This post is part six of Dan Pestretto’s seven-part systemization series. Read on to part seven, “Systemization Series: How to design a system,” here.

Last week I cruised over the importance of having a well-defined description of the future business you intend to create.

You could think of it like, “How do I want this business to be running when I am ready to sell it or hand it off to my kids or employees?” This is called your strategic target, and an organizational chart is a graphic image of the positions in your company when you have hit your strategic target.

This strategic target is a factual, detailed, written and publishable description of your business. The document, which I advise you hang on a wall in your office, addresses questions such as:

  • What will your best clients be like?
  • How many will you have?
  • How many services will they purchase?
  • What will the customer experience be like?
  • How profitable will you be?
  • How many employees will you have?
  • What will your employees say about what it is like to work there?

By having this document, you have a far better chance of achieving your objectives than if you don’t. It makes perfect sense because if you don’t really know where you are going, how are you ever going to get there?

With a clear vision of what you’d like your business to become, you can create an org chart of that future business. This is something you make up when you put your first five-year plan together. In too many instances, though, it sees the light of day, like … never?

But it should be a critical tool.

The org chart helps you understand the required human resources to accomplish your objectives. It provides a strategy for growth in terms of what position you need to fill next and what you have to do to get that hire up to speed quickly. It also illustrates the functional accountability of your business. Consider which positions are accountable for getting the business (sales); which ones are accountable for doing the business (operations); which are accountable for running the business (administration); and which positions are tasked with guiding the business (management).

So many business owners look at an org chart as a useless tool. You might be one of them if you’re thinking, “We don’t have many ‘people’ so we don’t need an org chart.” Wrong.

The org chart does not represent “people.” It represents “positions.” And every company, no matter the number of employees, needs an org chart to establish and define the functional accountability for the four core functions of the business.

Each position is expected to perform a function, and the employee filling that position is accountable to that end. Each position on the org chart needs a job description describing what it is they are expected to do and how they are expected to do it.

At this point, you should be brainstorming how you’ll craft your org chart. I recommend you do so online. is a respectable creation program.

Be sure to reference the systems you listed in the prior articles in the series, the systems related to the core functions of business that are sales, operations, administration and management.

After you have drawn your org chart for your business’s strategic target, assign each system to a position on your org chart. As you detail each system, you’ll be documenting and detailing each position or job description for your business.

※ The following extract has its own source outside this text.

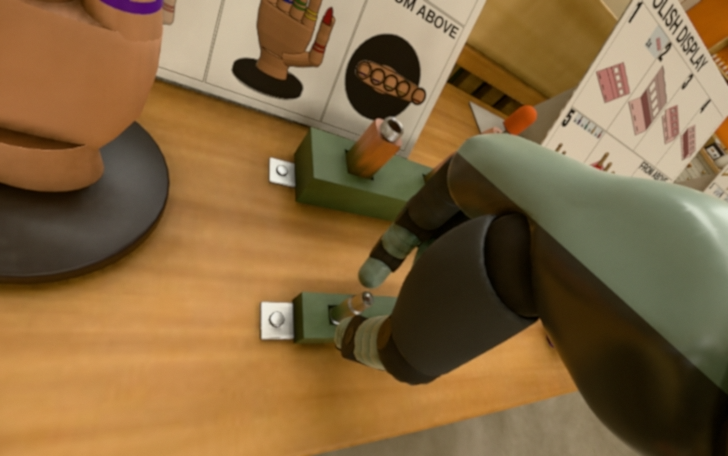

In the end, what you’ll have is an operations manual on how to run your business, comprising complete instructions for each job within your organization.

But the first step, of course, is creating it.

This process, albeit tedious at times, is at to the crux of why business owners should take the time to create these systems, and get out of the mindset that they should be out there “doin’ it, doin’ it, doin’ it,” as Michael Gerber, author of The E-Myth, puts it.

Instead they need to take a bit of time to organize, plan and monitor their business. That’s the definition of working on your business instead of in it, and creating your org chart directly aligns with that.

In the final installment of this series, we’ll look at how to detail and create the named systems for each position on your org, chart.


This is posted in Blog

About the Author:

Dan Pestretto is an Amazon best-selling author, business leader and consultant working with designers, contractors and trade service providers, with his specialty being in horticultural trades. He helps business owners develop, fine-tune and implement their companies' systems and empowers them to increase annual revenues.

1 Comment on "Systemization Series: How to create (and use) an org chart"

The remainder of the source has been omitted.